Following so closely on the rejection of the Stephenson King administration in St Lucia after only one term in office, the most obvious concern for many of the other regional governments whose dates with the polls now appear on the horizon will be whether a similar fate looms.  
Indeed, in an article in the November 15 DAILY?NATION, which was written in anticipation of St Lucia’s November 28 election, I argued that since “the beginning of the cycle of the ‘time for change’ elections in the Caribbean between 2006 and 2008 could be traced to the St Lucia election of December 2006”, the 2011 election “may mark a new cycle” and its results “will provide useful hints to the Caribbean’s political future”.
Time for change?
Later following that election and with the return of Kenny Anthony’s St Lucia Labour Party (SLP), I surmised that “perhaps the ‘time for change’ is being rethought, and St Lucia simply returned to Anthony as a correction to the 2006 decision, post-Compton” (December 2). With the defeat of the JLP, those vague hints are now becoming clearer.  

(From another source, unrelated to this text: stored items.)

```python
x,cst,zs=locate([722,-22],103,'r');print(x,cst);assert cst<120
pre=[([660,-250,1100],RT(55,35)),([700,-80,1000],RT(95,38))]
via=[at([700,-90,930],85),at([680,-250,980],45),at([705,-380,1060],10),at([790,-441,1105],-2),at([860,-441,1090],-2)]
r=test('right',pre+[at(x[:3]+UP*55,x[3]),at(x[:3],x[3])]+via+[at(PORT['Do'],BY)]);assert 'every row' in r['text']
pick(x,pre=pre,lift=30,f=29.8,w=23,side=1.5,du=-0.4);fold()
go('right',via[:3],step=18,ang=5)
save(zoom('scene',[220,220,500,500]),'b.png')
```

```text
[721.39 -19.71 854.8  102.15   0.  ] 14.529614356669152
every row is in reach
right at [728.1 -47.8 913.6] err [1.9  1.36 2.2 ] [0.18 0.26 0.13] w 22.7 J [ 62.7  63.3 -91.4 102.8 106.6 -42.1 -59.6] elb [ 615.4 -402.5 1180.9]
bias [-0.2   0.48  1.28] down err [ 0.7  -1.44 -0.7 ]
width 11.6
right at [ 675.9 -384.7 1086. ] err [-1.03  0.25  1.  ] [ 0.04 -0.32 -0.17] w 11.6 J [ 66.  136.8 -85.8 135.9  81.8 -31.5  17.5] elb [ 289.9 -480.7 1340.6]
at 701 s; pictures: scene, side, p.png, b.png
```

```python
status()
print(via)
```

Aware of the larger global structural challenges and internal dynamics specific to Jamaica, it is particularly interesting that the JLP undertook leadership changes which were meant as correctives. The failure of the Jamaican experiment will prove particularly significant for a country like Barbados, which has been toying with the idea of leadership change as a strategic electoral response. Had Holness emerged victorious, Freundel Stuart’s internal detractors would have been handed further ammunition for their cause. The Jamaica result, as well as the recent setback to the anti-Stuart group, will provide cause for deeper introspection.
Another significant lesson is the continuing failure of prime ministers who inherit their offices mid-term and find it difficult to carry either the baggage or legacies of their predecessors. George Chambers following Eric Williams, Bernard St John following Tom Adams, Arnhim Eustace following James Mitchell, Vaughan Lewis and Stephenson King following John Compton, Portia Simpson Miller following P.J. Patterson, and now Andrew Holness following Bruce Golding, all suffered defeat in their first election as leaders.
In all of this, the global economic crisis cannot be ignored. In this time of what Lloyd Best would call “gall and wormwood”, the scales seem to be tipping against incumbents. Who is next?